The usual morning routine was to boil water for at least a minute from either the household’s borehole supply or the government tap, preferably using an electric kettle but using the gas stove, and precious bottled gas, if not. The bubbling boiling water was then poured into the top of a gallon-capacity water filter which contained two sandstone water candles and left to drip through to the collecting drum below. Drinking water was then drawn from a tap at the bottom of the drum. Most of that drinking water was then frozen in jars, plastic tumblers or water bottles. The children’s school water bottles had been prepared on Friday and were waiting to be taken from the freezer. The thawing water would give them a cool drink for most of the school day. Meanwhile an insulated water dispenser would be loaded with tumbler blocks of frozen drinking water and left to thaw slowly throughout the day, providing the whole household with cool water to drink. Water for cups of tea and coffee would be drawn directly from the filter.

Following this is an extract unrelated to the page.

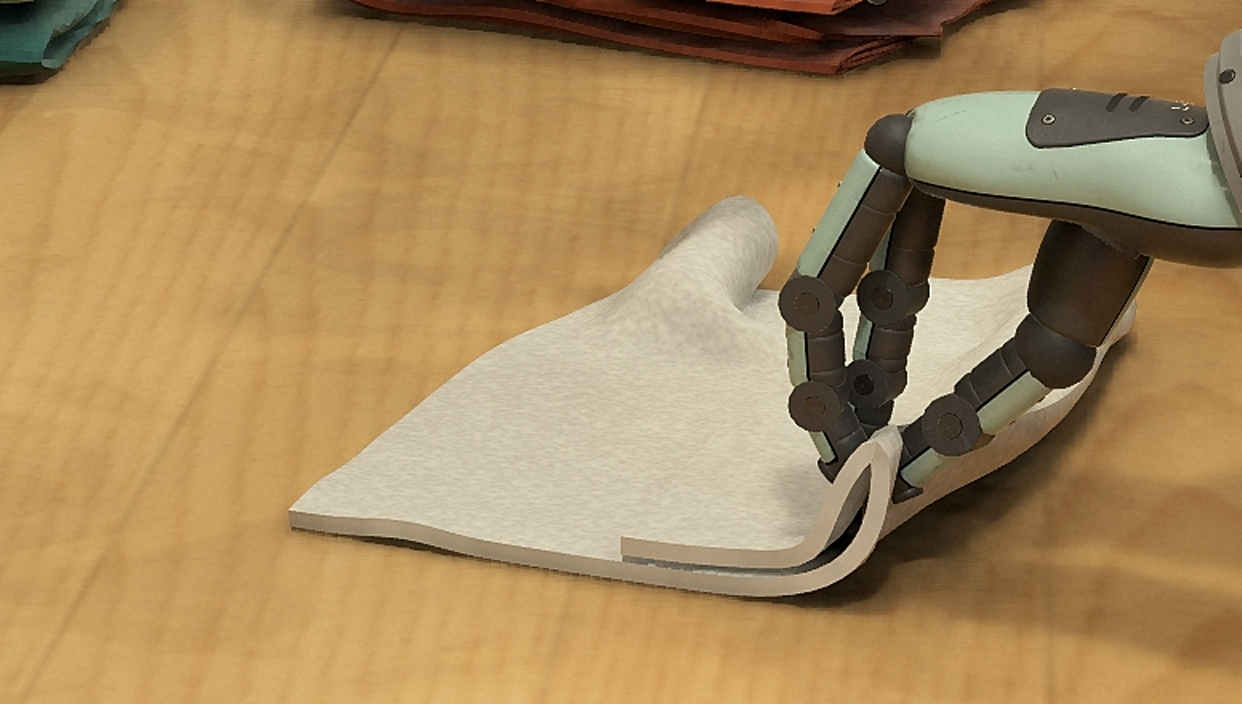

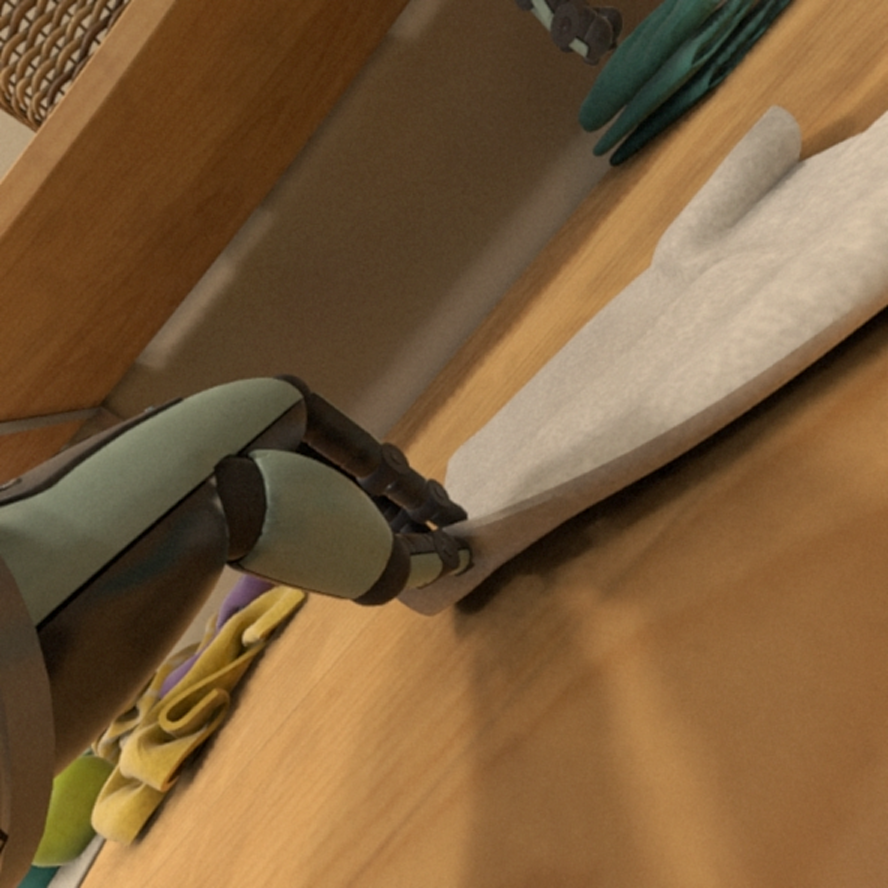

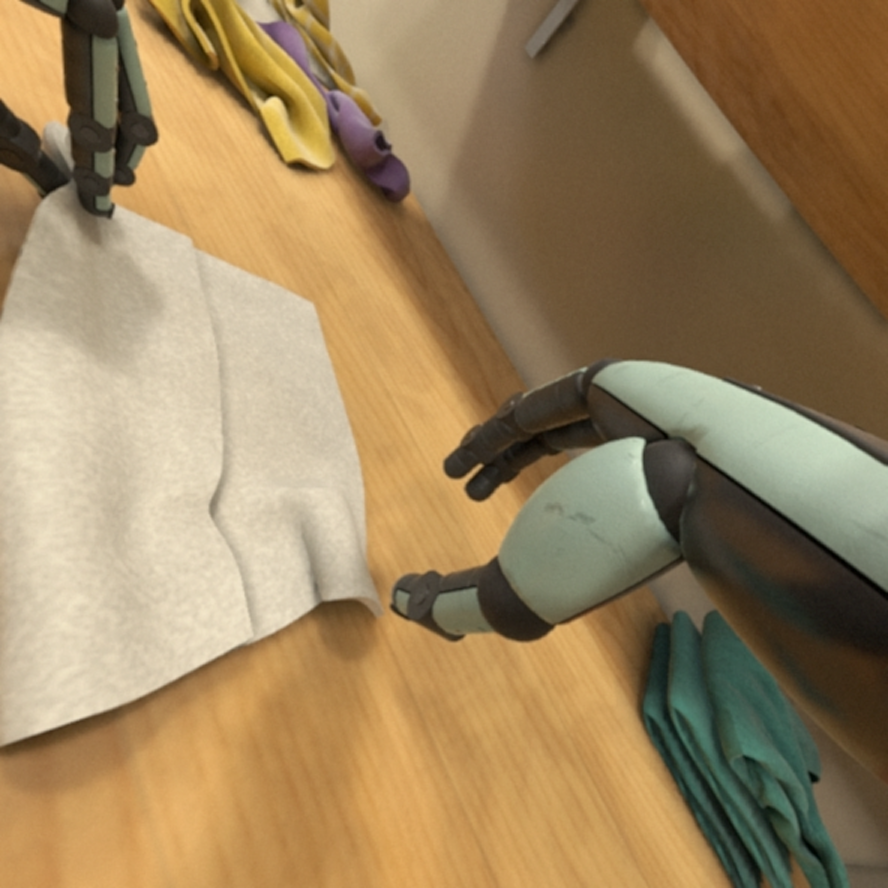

This Monday the Gods of Coca-Cola had blessed the household with drinking water. No boiling. No filtering. No worries. 

It was a good start to the week.

 

 

*Nigerian Electric Power Authority

**a power cut - usually referred to as 'taking light'.

*** Sango (pronounced Shango) is the Yoruba god of thunder and lightning who breathes fire, wields a double headed axe (magic wand) and exerts immense power.

His statue stands outside of the offices of the National Power Holding Company of Nigeria (formerly NEPA)

Sango sculpted in 1964 by Ben Enwonwu (1917-1994)

3 comments:

Ann Reader said...

An insight into a different life, we take so much for granted in the UK

Irena Szirtes said...

Such an interesting read...keep writing those memoirs Liz 🙂

Liz said...

Thank you both. I am going to try to write up some more autographically inspired windows on living in Nigeria - a long time ago now - High Town Writers and their writing themes gives me the pegs to work my memories around. They’re so helpful and help me discipline my writing endeavours!